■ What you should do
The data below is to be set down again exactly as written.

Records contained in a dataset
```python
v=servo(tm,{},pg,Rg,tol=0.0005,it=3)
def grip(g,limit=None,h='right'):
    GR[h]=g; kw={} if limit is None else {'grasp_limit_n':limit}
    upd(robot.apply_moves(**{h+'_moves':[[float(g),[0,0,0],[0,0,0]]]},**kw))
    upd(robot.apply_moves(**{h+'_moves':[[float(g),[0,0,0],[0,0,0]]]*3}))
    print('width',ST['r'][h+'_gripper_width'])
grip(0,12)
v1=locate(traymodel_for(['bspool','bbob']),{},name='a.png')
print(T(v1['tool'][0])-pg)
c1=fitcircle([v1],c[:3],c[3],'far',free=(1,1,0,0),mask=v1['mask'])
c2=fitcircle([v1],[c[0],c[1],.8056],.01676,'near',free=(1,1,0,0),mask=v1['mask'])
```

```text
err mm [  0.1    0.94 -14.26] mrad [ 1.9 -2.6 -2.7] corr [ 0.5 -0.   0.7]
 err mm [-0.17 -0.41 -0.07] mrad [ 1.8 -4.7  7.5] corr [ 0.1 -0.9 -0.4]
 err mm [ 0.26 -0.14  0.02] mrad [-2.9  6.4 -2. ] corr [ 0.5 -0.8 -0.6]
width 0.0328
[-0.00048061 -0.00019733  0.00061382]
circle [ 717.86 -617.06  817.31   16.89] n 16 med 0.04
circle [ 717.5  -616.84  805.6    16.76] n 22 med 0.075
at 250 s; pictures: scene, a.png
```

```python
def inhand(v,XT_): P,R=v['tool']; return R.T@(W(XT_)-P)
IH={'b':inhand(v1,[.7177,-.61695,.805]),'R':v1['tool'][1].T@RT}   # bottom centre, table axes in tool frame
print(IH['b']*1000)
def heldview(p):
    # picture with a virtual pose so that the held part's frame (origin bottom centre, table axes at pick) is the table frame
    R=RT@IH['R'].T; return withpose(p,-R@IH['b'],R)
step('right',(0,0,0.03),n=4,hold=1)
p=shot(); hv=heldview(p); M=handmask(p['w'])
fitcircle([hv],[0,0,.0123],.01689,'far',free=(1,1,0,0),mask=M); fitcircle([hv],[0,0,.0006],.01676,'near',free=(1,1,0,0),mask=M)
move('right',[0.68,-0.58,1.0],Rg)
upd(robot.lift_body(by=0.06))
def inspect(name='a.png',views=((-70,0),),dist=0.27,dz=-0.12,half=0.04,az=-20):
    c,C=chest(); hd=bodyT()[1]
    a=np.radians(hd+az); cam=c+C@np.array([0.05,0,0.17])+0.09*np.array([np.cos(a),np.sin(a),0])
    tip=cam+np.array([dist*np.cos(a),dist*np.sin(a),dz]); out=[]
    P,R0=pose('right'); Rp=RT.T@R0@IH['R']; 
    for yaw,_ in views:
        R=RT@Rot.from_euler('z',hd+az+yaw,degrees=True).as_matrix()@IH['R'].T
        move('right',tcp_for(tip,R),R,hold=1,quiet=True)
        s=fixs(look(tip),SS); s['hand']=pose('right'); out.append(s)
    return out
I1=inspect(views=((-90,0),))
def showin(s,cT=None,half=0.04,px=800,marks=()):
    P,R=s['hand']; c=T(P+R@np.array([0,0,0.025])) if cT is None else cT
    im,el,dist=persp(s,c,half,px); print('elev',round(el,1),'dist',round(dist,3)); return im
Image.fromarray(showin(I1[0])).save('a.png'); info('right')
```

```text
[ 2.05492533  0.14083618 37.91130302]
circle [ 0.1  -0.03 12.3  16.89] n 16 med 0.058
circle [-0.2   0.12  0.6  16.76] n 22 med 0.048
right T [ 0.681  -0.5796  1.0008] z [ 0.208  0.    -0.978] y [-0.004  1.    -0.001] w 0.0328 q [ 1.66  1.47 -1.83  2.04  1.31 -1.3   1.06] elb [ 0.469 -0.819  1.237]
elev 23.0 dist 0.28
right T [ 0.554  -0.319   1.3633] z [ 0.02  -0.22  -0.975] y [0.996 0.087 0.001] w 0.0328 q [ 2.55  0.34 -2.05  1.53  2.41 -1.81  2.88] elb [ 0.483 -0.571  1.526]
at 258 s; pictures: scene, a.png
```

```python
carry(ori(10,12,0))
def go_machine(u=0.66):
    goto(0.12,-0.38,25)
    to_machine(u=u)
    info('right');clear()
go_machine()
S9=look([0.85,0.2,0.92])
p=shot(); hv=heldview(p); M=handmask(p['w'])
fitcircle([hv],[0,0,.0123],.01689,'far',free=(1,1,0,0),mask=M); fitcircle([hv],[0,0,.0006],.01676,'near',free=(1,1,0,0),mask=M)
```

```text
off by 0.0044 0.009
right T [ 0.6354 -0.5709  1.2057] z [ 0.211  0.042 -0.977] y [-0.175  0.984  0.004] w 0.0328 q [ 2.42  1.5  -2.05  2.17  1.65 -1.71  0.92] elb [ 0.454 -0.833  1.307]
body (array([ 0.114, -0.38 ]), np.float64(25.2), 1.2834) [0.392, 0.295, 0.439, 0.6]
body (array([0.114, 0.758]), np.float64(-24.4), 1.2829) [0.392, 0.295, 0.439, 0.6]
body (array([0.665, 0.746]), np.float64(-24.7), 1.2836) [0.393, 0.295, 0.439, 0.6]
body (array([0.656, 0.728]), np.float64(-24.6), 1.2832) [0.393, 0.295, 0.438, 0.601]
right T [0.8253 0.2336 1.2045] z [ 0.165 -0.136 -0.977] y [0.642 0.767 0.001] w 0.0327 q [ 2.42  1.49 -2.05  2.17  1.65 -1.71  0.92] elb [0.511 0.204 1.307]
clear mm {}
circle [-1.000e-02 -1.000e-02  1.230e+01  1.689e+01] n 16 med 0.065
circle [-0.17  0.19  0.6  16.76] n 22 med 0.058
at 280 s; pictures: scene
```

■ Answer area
```python
v=servo(tm,{},pg,Rg,tol=0.0005,it=3)
def grip(g,limit=None,h='right'):
    GR[h]=g; kw={} if limit is None else {'grasp_limit_n':limit}
    upd(robot.apply_moves(**{h+'_moves':[[float(g),[0,0,0],[0,0,0]]]},**kw))
    upd(robot.apply_moves(**{h+'_moves':[[float(g),[0,0,0],[0,0,0]]]*3}))
    print('width',ST['r'][h+'_gripper_width'])
grip(0,12)
v1=locate(traymodel_for(['bspool','bbob']),{},name='a.png')
print(T(v1['tool'][0])-pg)
c1=fitcircle([v1],c[:3],c[3],'far',free=(1,1,0,0),mask=v1['mask'])
c2=fitcircle([v1],[c[0],c[1],.8056],.01676,'near',free=(1,1,0,0),mask=v1['mask'])
```

```text
err mm [  0.1    0.94 -14.26] mrad [ 1.9 -2.6 -2.7] corr [ 0.5 -0.   0.7]
 err mm [-0.17 -0.41 -0.07] mrad [ 1.8 -4.7  7.5] corr [ 0.1 -0.9 -0.4]
 err mm [ 0.26 -0.14  0.02] mrad [-2.9  6.4 -2. ] corr [ 0.5 -0.8 -0.6]
width 0.0328
[-0.00048061 -0.00019733  0.00061382]
circle [ 717.86 -617.06  817.31   16.89] n 16 med 0.04
circle [ 717.5  -616.84  805.6    16.76] n 22 med 0.075
at 250 s; pictures: scene, a.png
```

```python
def inhand(v,XT_): P,R=v['tool']; return R.T@(W(XT_)-P)
IH={'b':inhand(v1,[.7177,-.61695,.805]),'R':v1['tool'][1].T@RT}   # bottom centre, table axes in tool frame
print(IH['b']*1000)
def heldview(p):
    # picture with a virtual pose so that the held part's frame (origin bottom centre, table axes at pick) is the table frame
    R=RT@IH['R'].T; return withpose(p,-R@IH['b'],R)
step('right',(0,0,0.03),n=4,hold=1)
p=shot(); hv=heldview(p); M=handmask(p['w'])
fitcircle([hv],[0,0,.0123],.01689,'far',free=(1,1,0,0),mask=M); fitcircle([hv],[0,0,.0006],.01676,'near',free=(1,1,0,0),mask=M)
move('right',[0.68,-0.58,1.0],Rg)
upd(robot.lift_body(by=0.06))
def inspect(name='a.png',views=((-70,0),),dist=0.27,dz=-0.12,half=0.04,az=-20):
    c,C=chest(); hd=bodyT()[1]
    a=np.radians(hd+az); cam=c+C@np.array([0.05,0,0.17])+0.09*np.array([np.cos(a),np.sin(a),0])
    tip=cam+np.array([dist*np.cos(a),dist*np.sin(a),dz]); out=[]
    P,R0=pose('right'); Rp=RT.T@R0@IH['R']; 
    for yaw,_ in views:
        R=RT@Rot.from_euler('z',hd+az+yaw,degrees=True).as_matrix()@IH['R'].T
        move('right',tcp_for(tip,R),R,hold=1,quiet=True)
        s=fixs(look(tip),SS); s['hand']=pose('right'); out.append(s)
    return out
I1=inspect(views=((-90,0),))
def showin(s,cT=None,half=0.04,px=800,marks=()):
    P,R=s['hand']; c=T(P+R@np.array([0,0,0.025])) if cT is None else cT
    im,el,dist=persp(s,c,half,px); print('elev',round(el,1),'dist',round(dist,3)); return im
Image.fromarray(showin(I1[0])).save('a.png'); info('right')
```

```text
[ 2.05492533  0.14083618 37.91130302]
circle [ 0.1  -0.03 12.3  16.89] n 16 med 0.058
circle [-0.2   0.12  0.6  16.76] n 22 med 0.048
right T [ 0.681  -0.5796  1.0008] z [ 0.208  0.    -0.978] y [-0.004  1.    -0.001] w 0.0328 q [ 1.66  1.47 -1.83  2.04  1.31 -1.3   1.06] elb [ 0.469 -0.819  1.237]
elev 23.0 dist 0.28
right T [ 0.554  -0.319   1.3633] z [ 0.02  -0.22  -0.975] y [0.996 0.087 0.001] w 0.0328 q [ 2.55  0.34 -2.05  1.53  2.41 -1.81  2.88] elb [ 0.483 -0.571  1.526]
at 258 s; pictures: scene, a.png
```

```python
carry(ori(10,12,0))
def go_machine(u=0.66):
    goto(0.12,-0.38,25)
    to_machine(u=u)
    info('right');clear()
go_machine()
S9=look([0.85,0.2,0.92])
p=shot(); hv=heldview(p); M=handmask(p['w'])
fitcircle([hv],[0,0,.0123],.01689,'far',free=(1,1,0,0),mask=M); fitcircle([hv],[0,0,.0006],.01676,'near',free=(1,1,0,0),mask=M)
```

```text
off by 0.0044 0.009
right T [ 0.6354 -0.5709  1.2057] z [ 0.211  0.042 -0.977] y [-0.175  0.984  0.004] w 0.0328 q [ 2.42  1.5  -2.05  2.17  1.65 -1.71  0.92] elb [ 0.454 -0.833  1.307]
body (array([ 0.114, -0.38 ]), np.float64(25.2), 1.2834) [0.392, 0.295, 0.439, 0.6]
body (array([0.114, 0.758]), np.float64(-24.4), 1.2829) [0.392, 0.295, 0.439, 0.6]
body (array([0.665, 0.746]), np.float64(-24.7), 1.2836) [0.393, 0.295, 0.439, 0.6]
body (array([0.656, 0.728]), np.float64(-24.6), 1.2832) [0.393, 0.295, 0.438, 0.601]
right T [0.8253 0.2336 1.2045] z [ 0.165 -0.136 -0.977] y [0.642 0.767 0.001] w 0.0327 q [ 2.42  1.49 -2.05  2.17  1.65 -1.71  0.92] elb [0.511 0.204 1.307]
clear mm {}
circle [-1.000e-02 -1.000e-02  1.230e+01  1.689e+01] n 16 med 0.065
circle [-0.17  0.19  0.6  16.76] n 22 med 0.058
at 280 s; pictures: scene
```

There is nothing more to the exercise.